ところで映画会で上映されていた映画のことだが、ニュース映画が終わるころには俺も眠けに襲われてしまい、あまえいよく覚えていない。鞍馬天狗の映画だったことはたしかで、新撰組とおぼしき白装束の男たちを相手に、大仰な身振りで問答をしている場面などは覚えている。懐かしい京都の町並みを天狗が疾駆し、明らかに糺の森とわかる森の木陰から頭巾姿でぬっと現れる。
映画は横長のシネスコサイズで、風が強くなると水のスクリーンがひととき崩れ、しゃべっている女優の顔が半分断ち切られたりした。

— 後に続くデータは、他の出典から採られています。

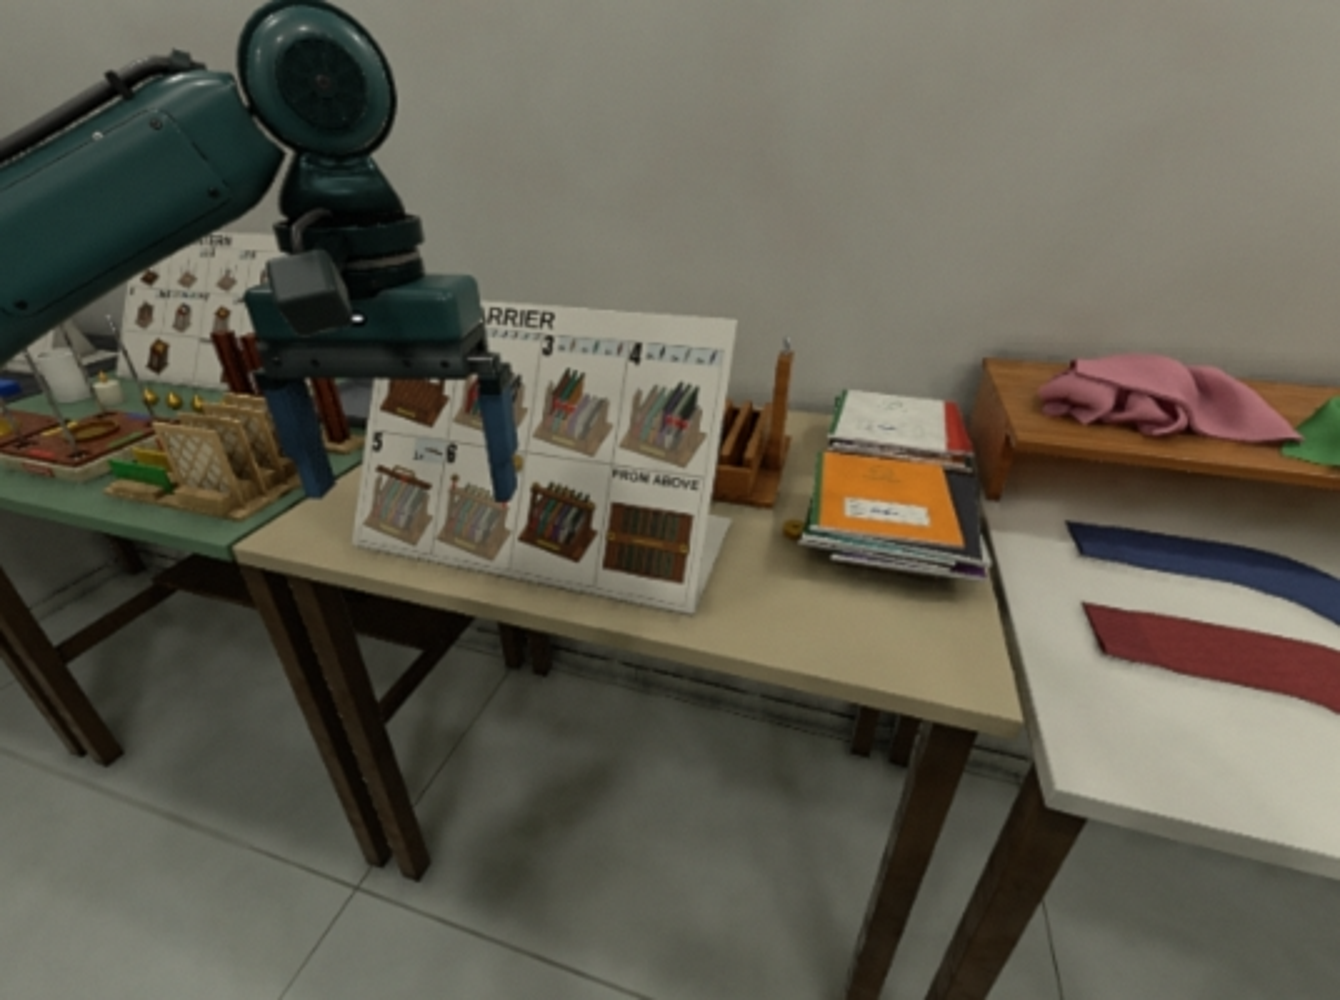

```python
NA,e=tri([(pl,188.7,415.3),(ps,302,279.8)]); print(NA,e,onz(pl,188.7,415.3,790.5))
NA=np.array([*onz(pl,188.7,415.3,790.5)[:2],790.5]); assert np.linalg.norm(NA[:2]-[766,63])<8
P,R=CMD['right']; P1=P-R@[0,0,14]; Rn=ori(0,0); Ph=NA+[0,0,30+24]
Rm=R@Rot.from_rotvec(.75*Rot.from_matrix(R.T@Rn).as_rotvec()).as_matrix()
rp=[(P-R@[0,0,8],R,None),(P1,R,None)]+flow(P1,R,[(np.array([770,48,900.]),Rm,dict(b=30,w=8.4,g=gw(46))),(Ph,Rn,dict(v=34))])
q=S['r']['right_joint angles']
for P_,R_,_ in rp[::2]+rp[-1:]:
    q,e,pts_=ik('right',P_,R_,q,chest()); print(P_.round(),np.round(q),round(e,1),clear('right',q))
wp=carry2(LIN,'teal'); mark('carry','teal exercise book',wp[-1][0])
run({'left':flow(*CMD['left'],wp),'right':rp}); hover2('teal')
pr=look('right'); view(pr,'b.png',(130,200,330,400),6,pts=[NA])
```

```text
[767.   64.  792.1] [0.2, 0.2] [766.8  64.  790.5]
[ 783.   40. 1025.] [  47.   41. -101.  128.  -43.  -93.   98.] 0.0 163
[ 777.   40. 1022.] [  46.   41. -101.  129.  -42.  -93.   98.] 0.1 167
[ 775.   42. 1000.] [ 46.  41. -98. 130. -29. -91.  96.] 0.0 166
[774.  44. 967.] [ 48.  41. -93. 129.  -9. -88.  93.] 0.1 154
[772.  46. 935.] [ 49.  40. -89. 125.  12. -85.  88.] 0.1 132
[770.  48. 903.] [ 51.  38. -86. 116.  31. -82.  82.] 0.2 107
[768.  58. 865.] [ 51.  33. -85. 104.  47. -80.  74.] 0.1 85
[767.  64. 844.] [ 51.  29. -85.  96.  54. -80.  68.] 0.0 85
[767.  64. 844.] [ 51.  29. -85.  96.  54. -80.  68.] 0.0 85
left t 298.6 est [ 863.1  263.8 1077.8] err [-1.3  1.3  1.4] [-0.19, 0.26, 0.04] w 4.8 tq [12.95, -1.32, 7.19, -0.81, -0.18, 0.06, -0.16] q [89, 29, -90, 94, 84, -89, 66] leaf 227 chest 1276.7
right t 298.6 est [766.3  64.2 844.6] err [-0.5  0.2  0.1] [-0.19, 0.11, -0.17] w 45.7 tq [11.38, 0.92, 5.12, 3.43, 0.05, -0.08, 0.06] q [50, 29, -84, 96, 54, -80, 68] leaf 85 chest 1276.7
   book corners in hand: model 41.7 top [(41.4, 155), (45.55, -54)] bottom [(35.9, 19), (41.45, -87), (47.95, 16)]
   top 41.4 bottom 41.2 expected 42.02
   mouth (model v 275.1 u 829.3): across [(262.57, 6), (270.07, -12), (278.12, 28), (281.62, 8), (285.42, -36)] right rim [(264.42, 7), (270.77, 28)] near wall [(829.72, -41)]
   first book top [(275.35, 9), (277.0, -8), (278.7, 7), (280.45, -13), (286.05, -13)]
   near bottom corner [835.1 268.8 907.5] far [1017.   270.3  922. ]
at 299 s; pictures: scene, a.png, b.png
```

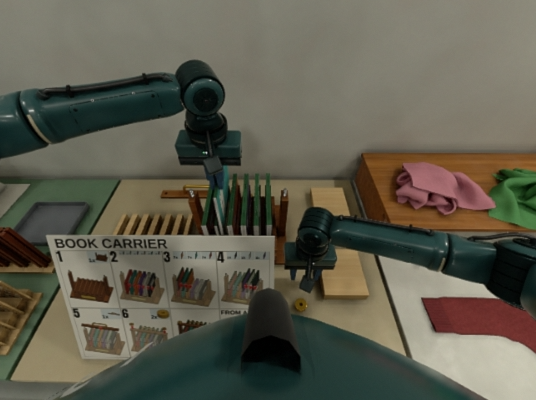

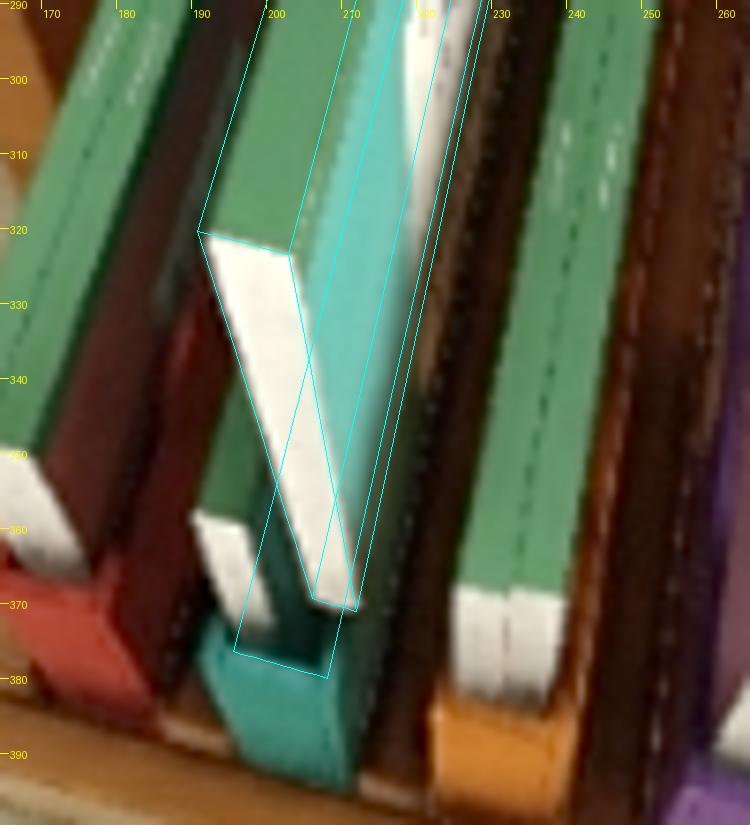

白黒映画のつもりで見ていたのだが、どういうわけか夕暮れの場面では海面が真っ赤にそまった。「杉作」ともったいぶった声が響き(先に書いたように音響が割れていたため、セリフのほとんどは聴き取ることができなかった)、夕空をバックに天狗が覆面を取ると、あらわれた顔は嵐寛十郎の見慣れたそれとは違っていた。しかし、どこかで見たような顔ではある。いろいろな俳優の若い頃の表情を想像しあてはめてみるが、どれもあてはまらない。思いあたったのは、意外なことにその前のニュース映画で大うつしになった前首相の顔立ちである。額の広さや、秀でた鼻梁の先端に向かって顔中の造作が殺到するような目鼻だちなど見れば見るほど似かよっている。
杉作の役は少女が演じており、これなどはよくありそうな趣向だと思われたが、海軍主計を振り出しにずっとエリートコースを歩んできた前首相が映画に出演しているはずはなく、訝しく思われた。また、その天狗と杉作との、ほとんどラブシーンともみまごう交歓のシーンなどもあり、そのあまりの淫らさを見兼ねたのか、上の娘が、俺のわきに身を寄せて座っている妹の手を引いて家のなかへ入ってしまったのも覚えている。
気がつくと、屋根の上に座って映画を見ているのは俺だけになっていた。
音楽がとぎれ、古い映画を上映するときにつきものの蝉しぐれのような音だけをバックに、海の上を白馬が走りさっていく。広い画面の左端から右端へ、幾頭も幾頭も流れるように走っていく。その場面だけがえんえんと続き、そこにエンドタイトルが重なったように覚えているのだが、もはやそこまでいくと、記憶は定かではない。